Mentari pagi masih malu-malu hadir ke bumi. Awan gelap masih menyelimuti ketika suara kokok ayam jantan menggema dari ujung kampung. Titik embun masih tampak di pucuk-pucuk dedaunan.
"Kukuruyuuuuk!" Suara ayam jago terdengar dari kandang ayam para petani. Suaranya saling bersahutan nyaring, seakan mengajak semua warga di desa itu untuk membuka mata.
Sementara jarum jam di dinding sebuah rumah bercat biru muda sudah menunjukkan angka 5. 15. Namun, seorang anak laki-laki berusia sepuluh tahun, masih meringkuk di bawah selimutnya yang hangat. Kepalanya hampir tak terlihat tertutup selimut.

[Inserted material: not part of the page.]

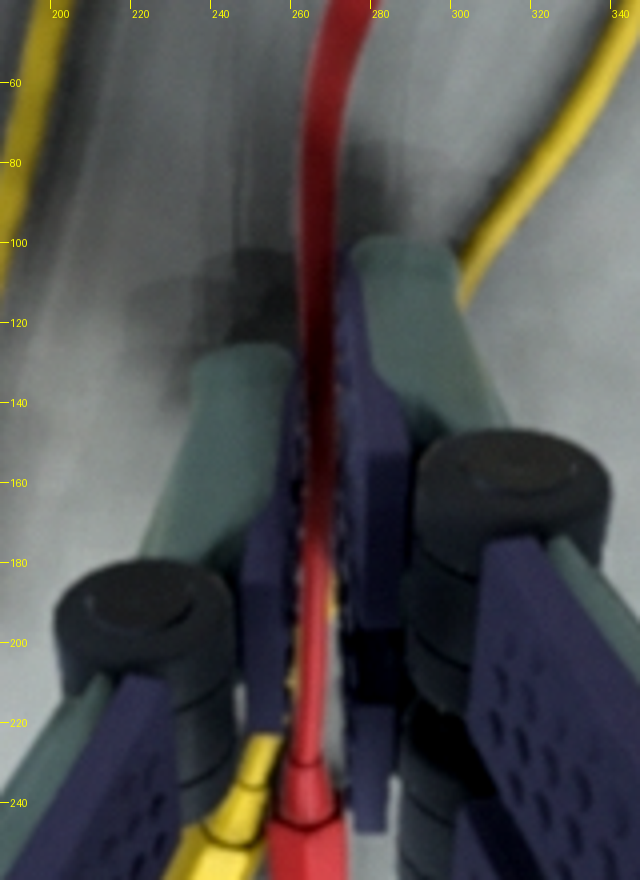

Seorang wanita paruh baya melangkah ke kamar Arga. Lampu meja belajarnya masih menyala redup, layar ponsel tergeletak di samping bantal. Ada suara musik game yang belum sempat ia matikan. Selimutnya berantakan, matanya masih terpejam dengan napas berat seperti orang yang kelelahan.

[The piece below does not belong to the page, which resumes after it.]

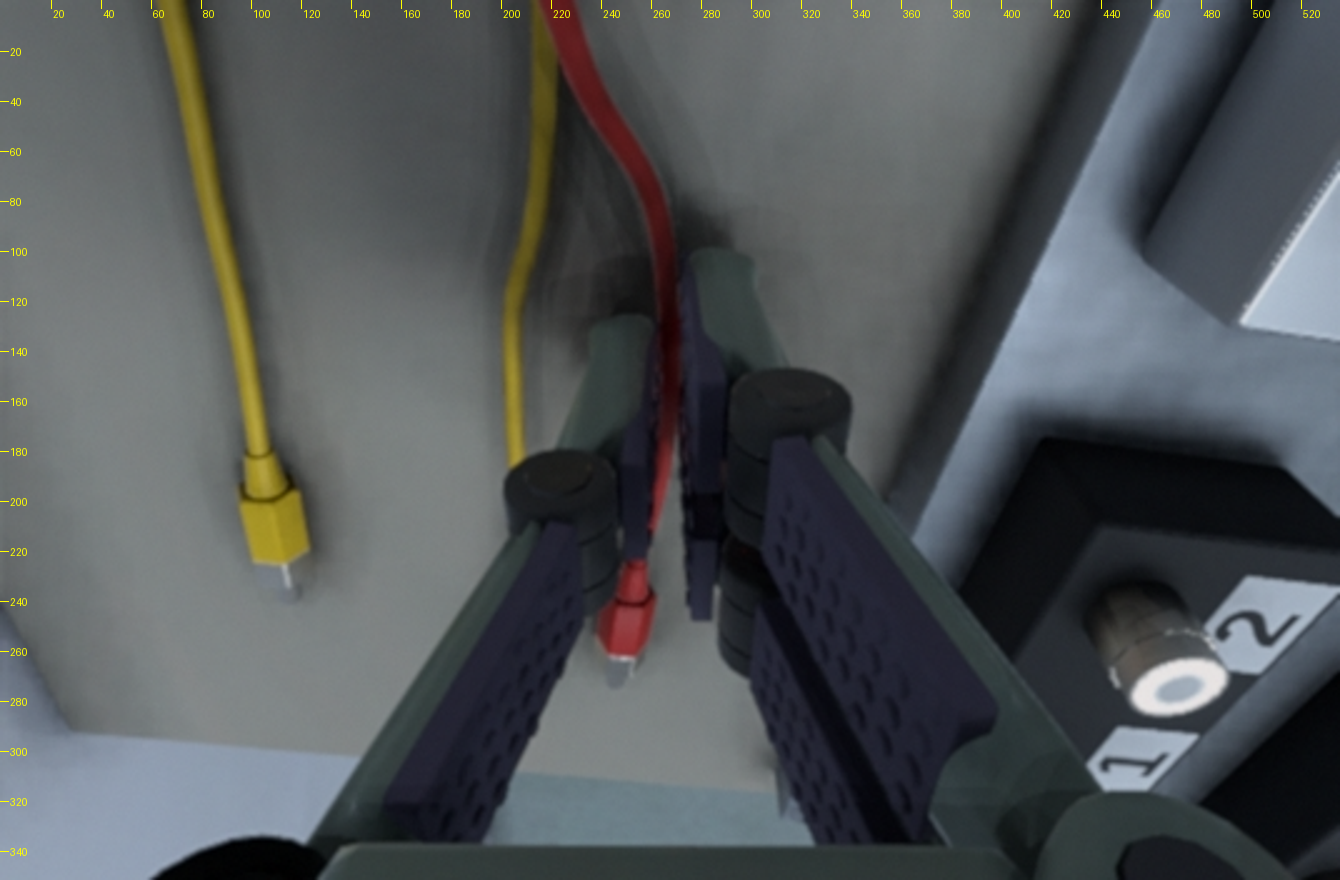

Semalam lagi-lagi Arga, putera bungsunya itu menolak tidur cepat. Berkali-kali ibunya mengetuk pintu dan menyuruh Arga istirahat, tapi hanya terdengar gumaman kecil
, "Sebentar lagi, Bu... masih level terakhir." Kini, akibat "sebentar lagi"-nya itu, matahari sudah tinggi sementara Arga masih terlelap, tenggelam dalam mimpi, seolah tak peduli waktu terus melaju.
"Arga... ayo bangun, Nak. Sudah pagi. Kamu pasti belum salat Subuh," panggil ibunya lembut.
"Arga...masih ngantuk, Bun. Sebentar lagi ya," gumam Arga sambil menarik selimut lebih rapat.
Ibunya hanya menghela napas dalam. Arga sudah sering terlambat bangun pagi gegara dia asyik main game. Putra bungsunya ini seringkali mendapat teguran guru karena terlambat masuk sekolah. Dan kejadian itu berulang terus.
"Ayo bangun, Nak!" ujar ibunya seraya menyingkap selimut yang menutupi Arga.